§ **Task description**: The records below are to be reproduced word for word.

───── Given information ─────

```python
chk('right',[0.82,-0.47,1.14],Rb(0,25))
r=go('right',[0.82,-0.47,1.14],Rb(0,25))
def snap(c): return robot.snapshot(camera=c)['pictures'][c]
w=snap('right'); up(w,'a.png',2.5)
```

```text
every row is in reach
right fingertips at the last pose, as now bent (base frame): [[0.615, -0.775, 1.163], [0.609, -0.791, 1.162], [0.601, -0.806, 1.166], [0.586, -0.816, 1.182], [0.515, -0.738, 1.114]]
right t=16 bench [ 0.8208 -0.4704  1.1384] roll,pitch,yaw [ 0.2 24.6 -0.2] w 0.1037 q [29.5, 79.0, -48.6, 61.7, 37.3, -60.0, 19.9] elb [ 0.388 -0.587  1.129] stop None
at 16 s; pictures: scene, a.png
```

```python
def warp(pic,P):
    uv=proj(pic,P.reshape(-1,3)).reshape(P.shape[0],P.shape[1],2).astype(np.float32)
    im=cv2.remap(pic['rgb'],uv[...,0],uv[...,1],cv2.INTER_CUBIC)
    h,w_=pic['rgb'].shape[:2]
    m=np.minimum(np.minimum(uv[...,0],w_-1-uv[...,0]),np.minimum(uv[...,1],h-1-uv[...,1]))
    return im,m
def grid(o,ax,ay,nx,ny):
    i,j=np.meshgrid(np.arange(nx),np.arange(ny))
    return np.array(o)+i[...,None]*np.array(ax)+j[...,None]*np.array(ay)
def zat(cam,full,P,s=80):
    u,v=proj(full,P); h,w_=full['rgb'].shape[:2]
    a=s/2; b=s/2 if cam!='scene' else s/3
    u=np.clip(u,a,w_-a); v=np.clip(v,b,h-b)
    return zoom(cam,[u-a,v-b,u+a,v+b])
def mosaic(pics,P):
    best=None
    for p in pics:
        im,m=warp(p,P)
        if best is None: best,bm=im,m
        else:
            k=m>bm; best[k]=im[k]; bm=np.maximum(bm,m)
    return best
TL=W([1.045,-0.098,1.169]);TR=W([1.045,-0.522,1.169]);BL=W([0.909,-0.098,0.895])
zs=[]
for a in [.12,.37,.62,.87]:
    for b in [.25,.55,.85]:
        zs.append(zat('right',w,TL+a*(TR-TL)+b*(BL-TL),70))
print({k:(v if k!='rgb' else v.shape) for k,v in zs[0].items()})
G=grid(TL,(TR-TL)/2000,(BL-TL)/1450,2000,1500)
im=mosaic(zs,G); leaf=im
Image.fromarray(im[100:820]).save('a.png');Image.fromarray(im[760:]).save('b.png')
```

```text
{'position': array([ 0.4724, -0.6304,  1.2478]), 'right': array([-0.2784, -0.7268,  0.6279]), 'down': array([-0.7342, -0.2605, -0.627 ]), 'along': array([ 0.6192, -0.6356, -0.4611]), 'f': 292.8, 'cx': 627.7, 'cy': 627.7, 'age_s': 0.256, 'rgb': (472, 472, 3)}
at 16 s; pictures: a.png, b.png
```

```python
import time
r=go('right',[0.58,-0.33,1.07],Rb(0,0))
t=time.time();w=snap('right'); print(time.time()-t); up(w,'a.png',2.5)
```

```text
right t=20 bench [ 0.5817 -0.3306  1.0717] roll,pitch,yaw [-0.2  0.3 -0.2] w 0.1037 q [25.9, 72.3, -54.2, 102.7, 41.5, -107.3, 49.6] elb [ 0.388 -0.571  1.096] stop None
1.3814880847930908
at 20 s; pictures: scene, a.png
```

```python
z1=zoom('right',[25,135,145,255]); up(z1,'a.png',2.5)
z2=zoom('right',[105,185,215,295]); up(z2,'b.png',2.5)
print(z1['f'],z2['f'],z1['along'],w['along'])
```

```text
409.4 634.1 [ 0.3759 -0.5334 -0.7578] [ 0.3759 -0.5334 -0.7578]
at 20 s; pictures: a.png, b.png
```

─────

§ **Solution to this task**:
```python
chk('right',[0.82,-0.47,1.14],Rb(0,25))
r=go('right',[0.82,-0.47,1.14],Rb(0,25))
def snap(c): return robot.snapshot(camera=c)['pictures'][c]
w=snap('right'); up(w,'a.png',2.5)
```

```text
every row is in reach
right fingertips at the last pose, as now bent (base frame): [[0.615, -0.775, 1.163], [0.609, -0.791, 1.162], [0.601, -0.806, 1.166], [0.586, -0.816, 1.182], [0.515, -0.738, 1.114]]
right t=16 bench [ 0.8208 -0.4704  1.1384] roll,pitch,yaw [ 0.2 24.6 -0.2] w 0.1037 q [29.5, 79.0, -48.6, 61.7, 37.3, -60.0, 19.9] elb [ 0.388 -0.587  1.129] stop None
at 16 s; pictures: scene, a.png
```

```python
def warp(pic,P):
    uv=proj(pic,P.reshape(-1,3)).reshape(P.shape[0],P.shape[1],2).astype(np.float32)
    im=cv2.remap(pic['rgb'],uv[...,0],uv[...,1],cv2.INTER_CUBIC)
    h,w_=pic['rgb'].shape[:2]
    m=np.minimum(np.minimum(uv[...,0],w_-1-uv[...,0]),np.minimum(uv[...,1],h-1-uv[...,1]))
    return im,m
def grid(o,ax,ay,nx,ny):
    i,j=np.meshgrid(np.arange(nx),np.arange(ny))
    return np.array(o)+i[...,None]*np.array(ax)+j[...,None]*np.array(ay)
def zat(cam,full,P,s=80):
    u,v=proj(full,P); h,w_=full['rgb'].shape[:2]
    a=s/2; b=s/2 if cam!='scene' else s/3
    u=np.clip(u,a,w_-a); v=np.clip(v,b,h-b)
    return zoom(cam,[u-a,v-b,u+a,v+b])
def mosaic(pics,P):
    best=None
    for p in pics:
        im,m=warp(p,P)
        if best is None: best,bm=im,m
        else:
            k=m>bm; best[k]=im[k]; bm=np.maximum(bm,m)
    return best
TL=W([1.045,-0.098,1.169]);TR=W([1.045,-0.522,1.169]);BL=W([0.909,-0.098,0.895])
zs=[]
for a in [.12,.37,.62,.87]:
    for b in [.25,.55,.85]:
        zs.append(zat('right',w,TL+a*(TR-TL)+b*(BL-TL),70))
print({k:(v if k!='rgb' else v.shape) for k,v in zs[0].items()})
G=grid(TL,(TR-TL)/2000,(BL-TL)/1450,2000,1500)
im=mosaic(zs,G); leaf=im
Image.fromarray(im[100:820]).save('a.png');Image.fromarray(im[760:]).save('b.png')
```

```text
{'position': array([ 0.4724, -0.6304,  1.2478]), 'right': array([-0.2784, -0.7268,  0.6279]), 'down': array([-0.7342, -0.2605, -0.627 ]), 'along': array([ 0.6192, -0.6356, -0.4611]), 'f': 292.8, 'cx': 627.7, 'cy': 627.7, 'age_s': 0.256, 'rgb': (472, 472, 3)}
at 16 s; pictures: a.png, b.png
```

```python
import time
r=go('right',[0.58,-0.33,1.07],Rb(0,0))
t=time.time();w=snap('right'); print(time.time()-t); up(w,'a.png',2.5)
```

```text
right t=20 bench [ 0.5817 -0.3306  1.0717] roll,pitch,yaw [-0.2  0.3 -0.2] w 0.1037 q [25.9, 72.3, -54.2, 102.7, 41.5, -107.3, 49.6] elb [ 0.388 -0.571  1.096] stop None
1.3814880847930908
at 20 s; pictures: scene, a.png
```

```python
z1=zoom('right',[25,135,145,255]); up(z1,'a.png',2.5)
z2=zoom('right',[105,185,215,295]); up(z2,'b.png',2.5)
print(z1['f'],z2['f'],z1['along'],w['along'])
```

```text
409.4 634.1 [ 0.3759 -0.5334 -0.7578] [ 0.3759 -0.5334 -0.7578]
at 20 s; pictures: a.png, b.png
```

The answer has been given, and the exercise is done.